Milei também criticou fortemente o Papa Francisco, apenas para depois retirar parte do que ele disse. Como você interpreta essas posições?

«As críticas do Papa Francisco também me desconcertaram. Ele provavelmente queria enviar uma mensagem às forças não-católicas na Argentina que estão longe do Vaticano. Ele também queria atrair esse tipo de eleitorado para garantir mais votos”. 

Com a derrota de Sergio Massa e a vitória de Milei, o peronismo está definitivamente morto?

«A realidade é que na Argentina as pessoas estão chateadas, não aguentam mais. E não pensamos nisso o suficiente. A Argentina de hoje é caracterizada por três fenômenos: o primeiro é a economia de sobrevivência que ali atingiu seu ponto máximo. A segunda é o descrédito das classes políticas porque as pessoas boas não querem se envolver na política. O terceiro ponto é a presença ainda muito forte dos sindicatos, que é o que resta do peronismo. Ainda existe um sistema de organizações intermediárias que consegue mobilizar as massas e Milei terá que lidar com isso. O peronismo não morreu, Massa obteve 40% dos votos. São tantos. E com o peronismo a velha Argentina ainda permanece. Não achamos que todos sejam como Milei, muitos argentinos ainda esperam que aquela “motosserra” de que tanto se fala não seja usada e que o Estado continue funcionando. Porque Estado significa bem-estar, apoio à sobrevivência. O jogo está aberto e Macri e os Estados Unidos cuidarão de manter Milei sob controle”. 

Será que algum dia a Argentina conseguirá sair da crise económica? 

«Depois do resultado destas votações, a Argentina não parece capaz de sair da crise. Muito vai depender também do que acontecer no Brasil e no Chile, mas de qualquer forma não haverá grandes mudanças com Milei. Não devemos ficar deslumbrados com as suas declarações folclóricas. Eventualmente, ele retornará a conselhos mais brandos. Macri e os sindicatos o farão compreender que o mundo não é feito apenas de suas loucuras. E provavelmente o primeiro a saber é ele."

Em menos de um ano votaremos nos Estados Unidos da América. Será que a onda antissistema vista na Argentina também impulsionará o regresso de Donald Trump à Casa Branca?

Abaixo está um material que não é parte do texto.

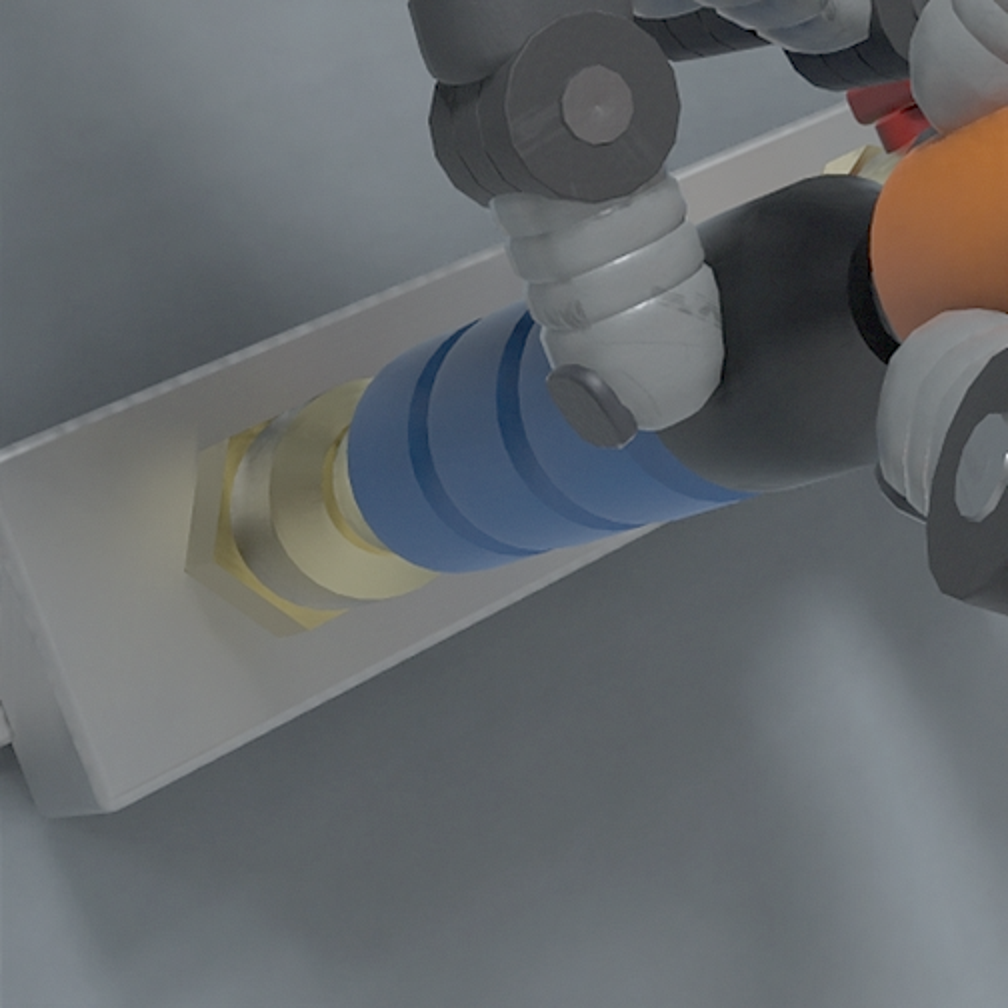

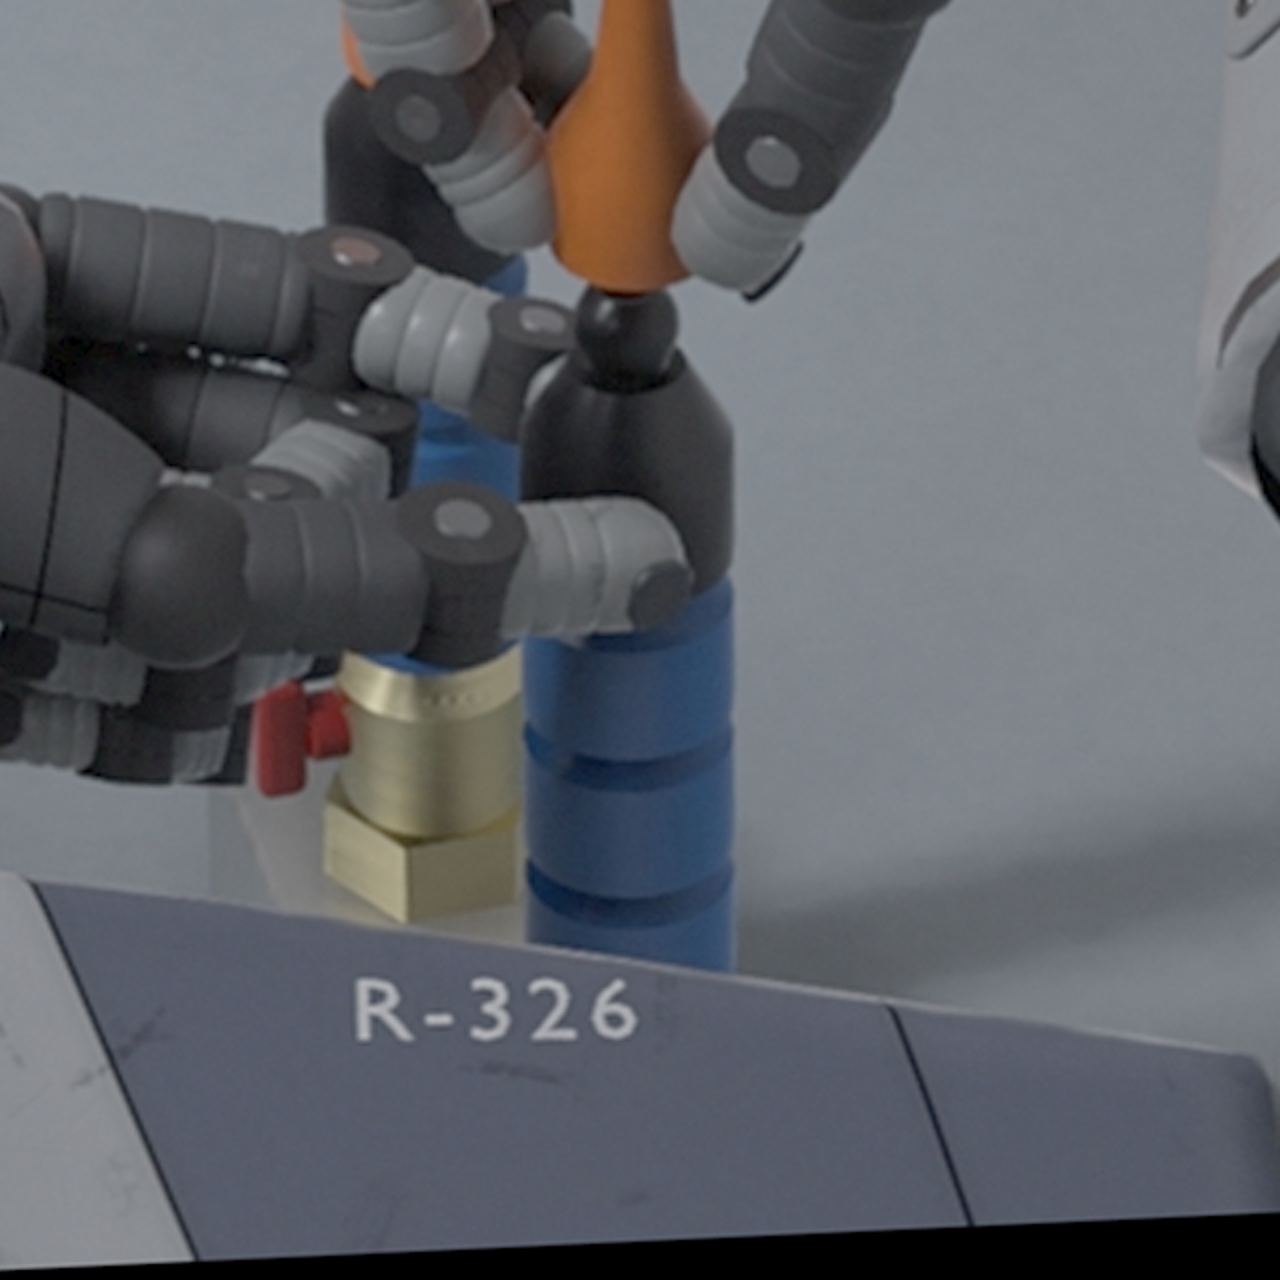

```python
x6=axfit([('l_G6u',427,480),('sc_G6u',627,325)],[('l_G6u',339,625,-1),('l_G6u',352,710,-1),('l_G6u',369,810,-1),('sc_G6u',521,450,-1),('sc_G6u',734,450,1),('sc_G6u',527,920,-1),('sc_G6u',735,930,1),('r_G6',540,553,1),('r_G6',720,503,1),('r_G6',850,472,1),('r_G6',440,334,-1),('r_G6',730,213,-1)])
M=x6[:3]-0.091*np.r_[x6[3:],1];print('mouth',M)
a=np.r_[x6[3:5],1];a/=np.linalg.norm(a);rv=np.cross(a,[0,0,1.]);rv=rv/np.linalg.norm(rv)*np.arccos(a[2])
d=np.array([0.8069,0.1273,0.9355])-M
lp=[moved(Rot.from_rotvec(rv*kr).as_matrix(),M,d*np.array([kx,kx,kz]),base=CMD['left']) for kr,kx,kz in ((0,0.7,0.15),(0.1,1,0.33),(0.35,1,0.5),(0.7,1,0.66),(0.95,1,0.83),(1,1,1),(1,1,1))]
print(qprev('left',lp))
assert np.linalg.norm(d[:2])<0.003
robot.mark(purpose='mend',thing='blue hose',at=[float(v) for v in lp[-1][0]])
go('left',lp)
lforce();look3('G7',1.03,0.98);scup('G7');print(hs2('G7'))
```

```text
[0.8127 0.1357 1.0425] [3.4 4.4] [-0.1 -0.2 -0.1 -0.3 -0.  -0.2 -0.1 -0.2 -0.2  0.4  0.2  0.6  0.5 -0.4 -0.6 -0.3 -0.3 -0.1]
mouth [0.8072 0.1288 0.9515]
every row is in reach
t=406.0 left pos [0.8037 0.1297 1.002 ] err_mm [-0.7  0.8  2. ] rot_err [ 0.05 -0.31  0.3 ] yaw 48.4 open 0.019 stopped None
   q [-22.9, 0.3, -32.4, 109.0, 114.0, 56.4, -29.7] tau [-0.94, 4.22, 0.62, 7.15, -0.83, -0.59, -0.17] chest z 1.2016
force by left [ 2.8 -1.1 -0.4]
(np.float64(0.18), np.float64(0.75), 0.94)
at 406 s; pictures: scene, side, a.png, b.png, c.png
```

«O sucesso de Milei na Argentina representa uma vitória internacional para Trump. O atual contexto de incerteza e fragilidade internacional favorece-o. Ele é a expressão de um poder fraco, das divisões do estado profundo. Quem realmente ganhou na Argentina foi Trump e isso é muito preocupante justamente porque sugere a sua provável vitória nas eleições norte-americanas do próximo ano. E então sim, será difícil porque os Estados Unidos se retirarão, a Rússia adquirirá força imperialista e o Hamas continuará com as suas políticas de morte. O que aconteceu na Argentina pode ser uma prévia do que acontecerá nos Estados Unidos. E isso me preocupa muito."